Abandonnés par l’Amérique après usage, lâchés par l’Europe refusant à son tour de déployer deux milliers d’hommes pour les sanctuariser, agressés par la Turquie pour déporter au Rojava les millions de réfugiés syriens qui avaient fui la guerre de Bachar El Assad contre les siens, les Kurdes sont plus que jamais un peuple en trop à la surface du globe.
Sans patrie, sans Etat, impuissants face à l’une des meilleures armées du monde, les Kurdes de Syrie, menacés de génocide, ont choisi, la rage au cœur, le compromis avec l’ennemi sous la férule du tyran syrien et de Poutine, son chef.
Ce nouveau martyrologue signe-t-il la fin de la résistance des Kurdes aux monstres froids dont ils sont une fois de plus au Moyen-Orient les victimes et l’otage ? Depuis un siècle, ce peuple découpé à la hussarde par les grandes puissances entre la Turquie, l’Irak, la Syrie et l’Iran, n’a cessé de résister à la servitude et, à deux reprises, au génocide de la part des Etats autocratiques dont il est prisonnier. Nul n’est venu à bout de sa résistance, de son amour de la liberté, nul n’est venu à bout de cette quête infinie d’un Etat-nation kurde. Ni les Iraniens par la guerre en 1945, ni Saddam Hussein par les gaz et la terreur plus tard; ni les Irakiens il y a deux ans qui s’approprièrent les pétroles de Kirkouk, ni Erdogan aujourd’hui par les bombardements aveugles sur les villes et les villages du Rojava. Depuis toujours, l’avenir au(x) Kurdistan(s) dure longtemps.
Alors demain ? Le Rojava va devoir dîner avec le diable et passer sous la botte des soldatesques syrienne, turque, russe. Poutine, Bachar al Assad, Erdogan triomphent, Daech redresse la tête, l’Amérique s’est tirée une balle dans le pied, et l’Europe est plus que jamais aux abonnés absents.

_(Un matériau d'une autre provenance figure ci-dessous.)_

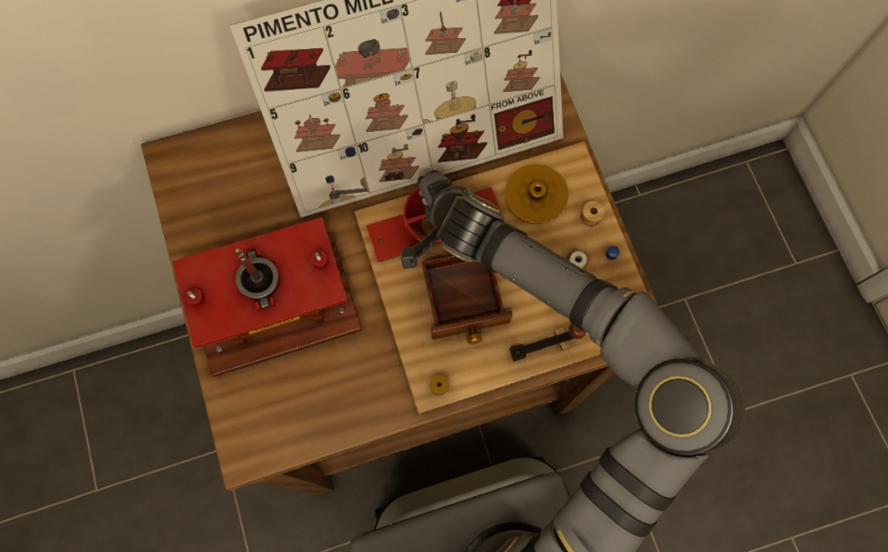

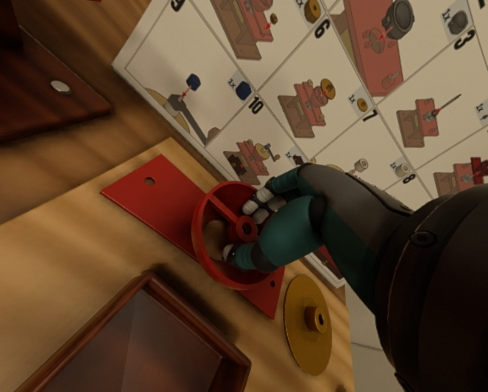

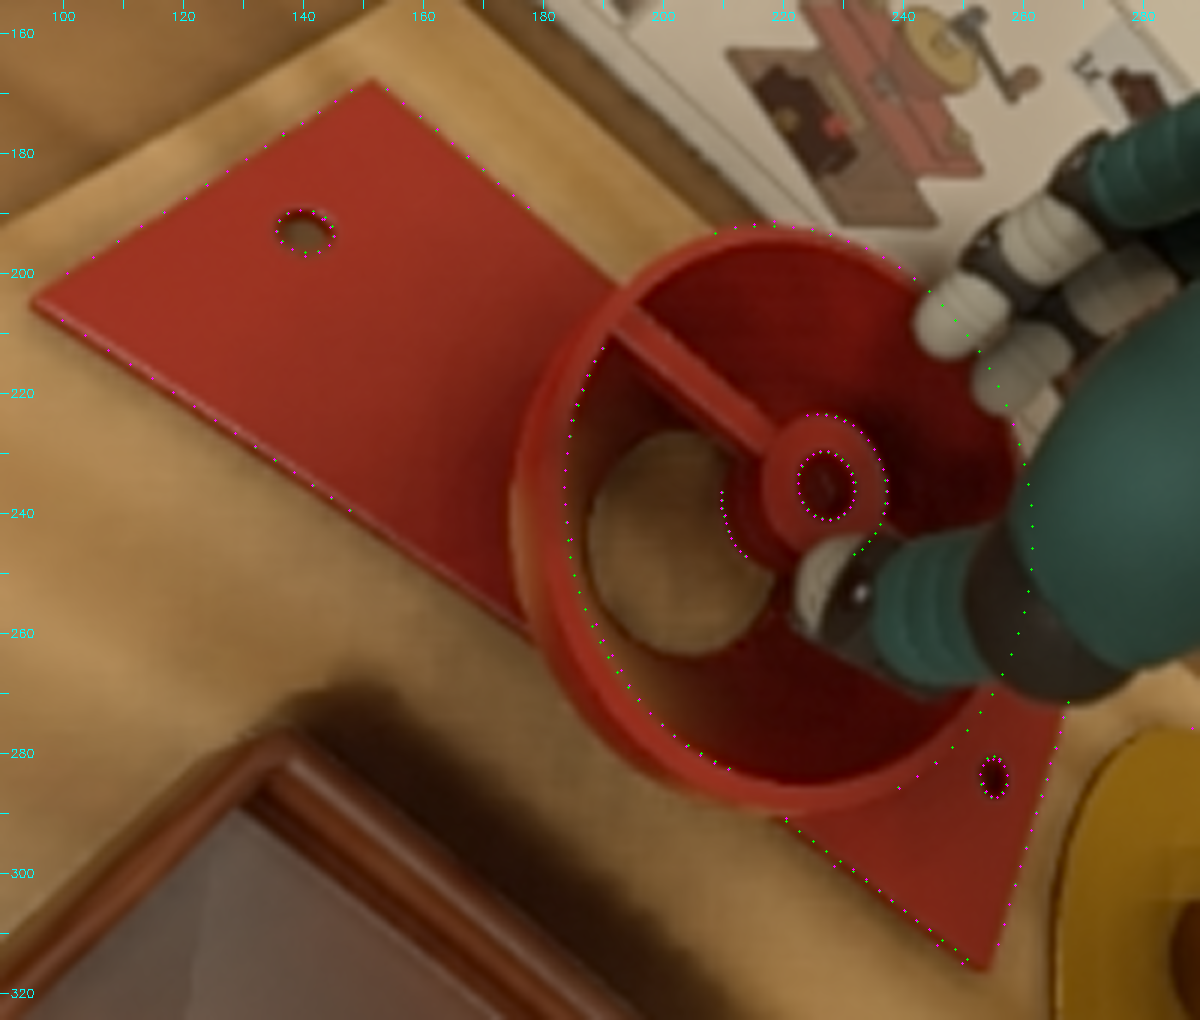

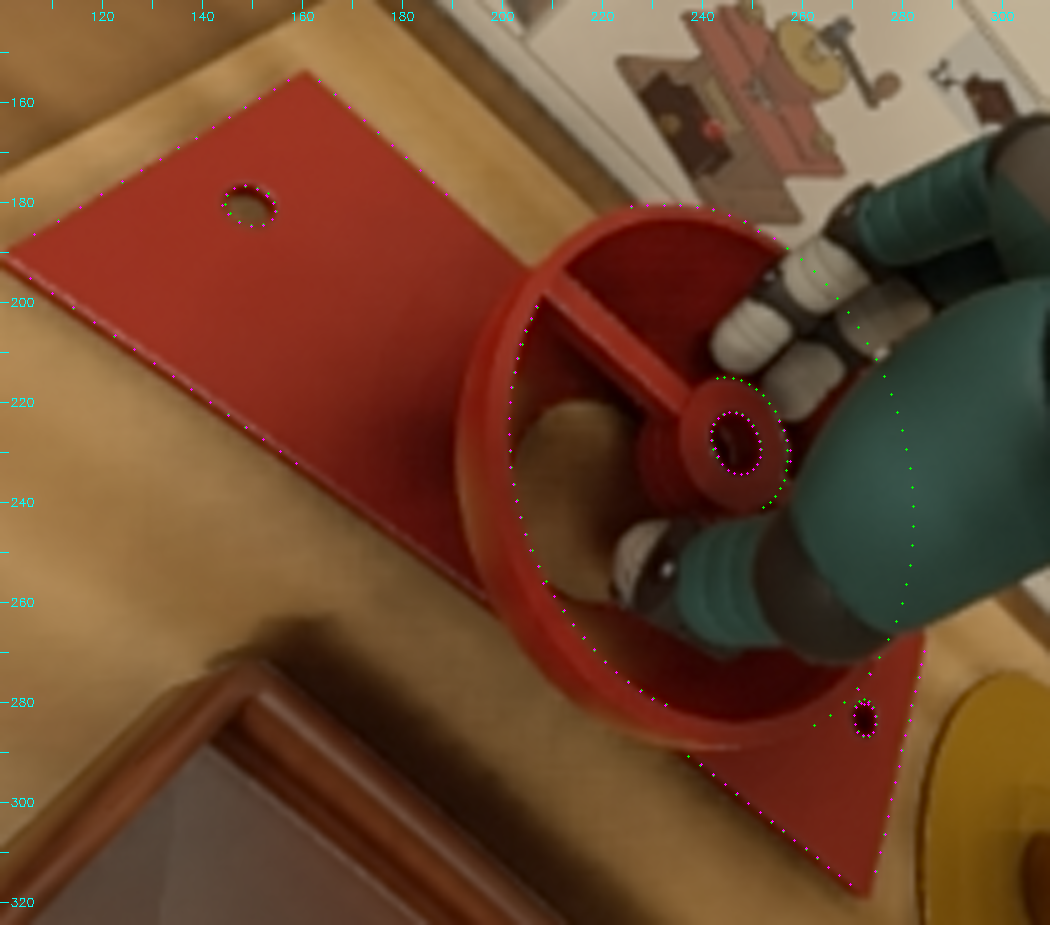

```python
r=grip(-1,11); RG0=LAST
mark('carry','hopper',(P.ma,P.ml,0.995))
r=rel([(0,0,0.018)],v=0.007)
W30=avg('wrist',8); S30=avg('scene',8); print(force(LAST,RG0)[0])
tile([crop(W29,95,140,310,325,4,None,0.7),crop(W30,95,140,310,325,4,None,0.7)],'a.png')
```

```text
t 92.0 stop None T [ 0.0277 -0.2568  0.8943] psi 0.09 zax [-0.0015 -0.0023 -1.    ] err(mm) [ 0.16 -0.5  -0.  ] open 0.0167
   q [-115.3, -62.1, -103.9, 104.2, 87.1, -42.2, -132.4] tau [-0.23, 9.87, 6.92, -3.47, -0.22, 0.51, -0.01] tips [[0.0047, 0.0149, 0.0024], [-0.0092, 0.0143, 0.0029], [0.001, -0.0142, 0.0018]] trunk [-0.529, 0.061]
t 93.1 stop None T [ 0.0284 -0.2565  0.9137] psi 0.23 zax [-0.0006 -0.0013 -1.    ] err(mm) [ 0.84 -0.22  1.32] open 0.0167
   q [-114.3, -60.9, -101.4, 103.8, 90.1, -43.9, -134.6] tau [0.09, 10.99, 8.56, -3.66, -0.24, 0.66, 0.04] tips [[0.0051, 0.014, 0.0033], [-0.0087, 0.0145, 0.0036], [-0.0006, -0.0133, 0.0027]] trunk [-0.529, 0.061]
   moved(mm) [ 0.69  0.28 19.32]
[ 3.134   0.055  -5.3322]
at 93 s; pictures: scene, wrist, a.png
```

Reste un sanctuaire pour tous les Kurdes, un Kurdistan toujours debout : le Kurdistan irakien. Nous, Occidentaux, lui avons refusé l’indépendance il y a deux ans. Seul désormais dans un environnement hostile, il fait face à l’Irak, aux Iraniens, doit composer avec la Turquie, son unique débouché. Mais il est là pour tous les Kurdes et monte pour eux la garde.
De là rejaillira demain le combat pour l’unité et la liberté du peuple kurde dans son ensemble, par-delà les clivages politiques et les différences idéologiques entre ses composantes.
Européens malades de l’Europe et de son impuissance, nous restons solidaires des Kurdes de Syrie et d’Irak, nos alliés et nos sentinelles d’hier.
A l’heure de son nouveau calvaire, longue vie à ce grand peuple frère, à ce grand peuple ami, les Kurdes.